The improvements to be financed generally consist of a combination of installed and future public improvements that meet the particular parameters for qualifying “regional” improvements as set forth in the service plan.  Some of the proceeds from the project funds will be used initially to reimburse prior expenditures, the remaining balance being set aside for reimbursement of yet-to-be constructed improvements.

 

The property in this Reginal District No. 1 is either already developed or currently under development.
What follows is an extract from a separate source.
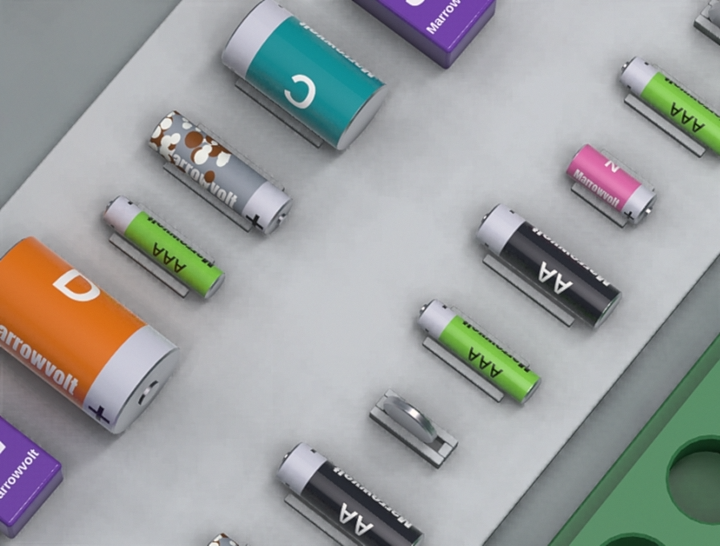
City-approved Planned Unit Development (PUD) zoning is in place to generally support the remaining anticipated land uses within this District.

 

Council’s role is to approve the “form” of the debt subject to minor changes (e.g. final interest rates, and some final wording) that will occur prior to actual closing.

 

The attached resolution has an added provision requiring the closing of these bonds to occur within one year of City Council approval. 

 

The attachments are provided in the following order:

 

                     Draft City Council Resolution

                     Cover letter from District

                     Term Sheets

                     Development Projections and Bond Summaries

                     Draft Statements of Indenture for Series A, B and C bonds

                     Draft Compliance Letter from Bond Counsel

                     External Financial Advisor Opinion for Series 2018C Bonds

                     Summary of Costs to be Reimbursed

                     Map of Regional District No. 1

 

The external financial advisor opinion as to the market feasibility of the interest rate for the Series C bonds is required because these bond will be developer held, at least initially.

 

  Financial Implications

Pursuant to the service plan, the City Special District Policy, and the bond documents, the issuance of this debt does not constitute a financial obligation of the City. 

 

With this issuance, formally issued debt of the District will remain well below the maximum of $150,000,000 authorized by the service plan for Banning Lewis Ranch Regional Metropolitan Districts Nos. 1 and 2 in combination.  The bond documents are structured so that any risk beyond the maximum capped mill levy, and the associated specific ownership tax will not accrue to the tax paying property owners. 

 

City Charter Article 7-100 requires that the total Debt of any proposed district shall not exceed 10 percent of the total assessed valuation of the taxable property within the District unless approved by at least a two-thirds vote of the entire Council.  The maximum capped mill levy and other provisions of the bond indentures, as well as representations from the District that the loan complies with the service plan and all applicable laws, provide a basis for Council’s decision.

 

  Board/Commission Recommendation: 

The City’s staff-level Special District Committee has been provided copies of these materials. All comments received have stated no concerns.

 

  Stakeholder Process

Not applicable.

 

  Alternatives

City Council could choose to approve, deny or modify the proposed resolution.

 

Recommended Action

  Proposed Motion:  

Approve the resolution authorizing the Banning Lewis Ranch Regional Metropolitan District No. 1 to Issue Series 2018A Limited Tax General Obligation Bonds in an Amount Estimated to be 10,790,000, Series 2018B Subordinate Cash Flow Bonds in an Amount Estimated to be $1,234,000 and Series 2018C Junior Subordinate Cash Flow Bonds in an Amount Estimated to be $1,770,000.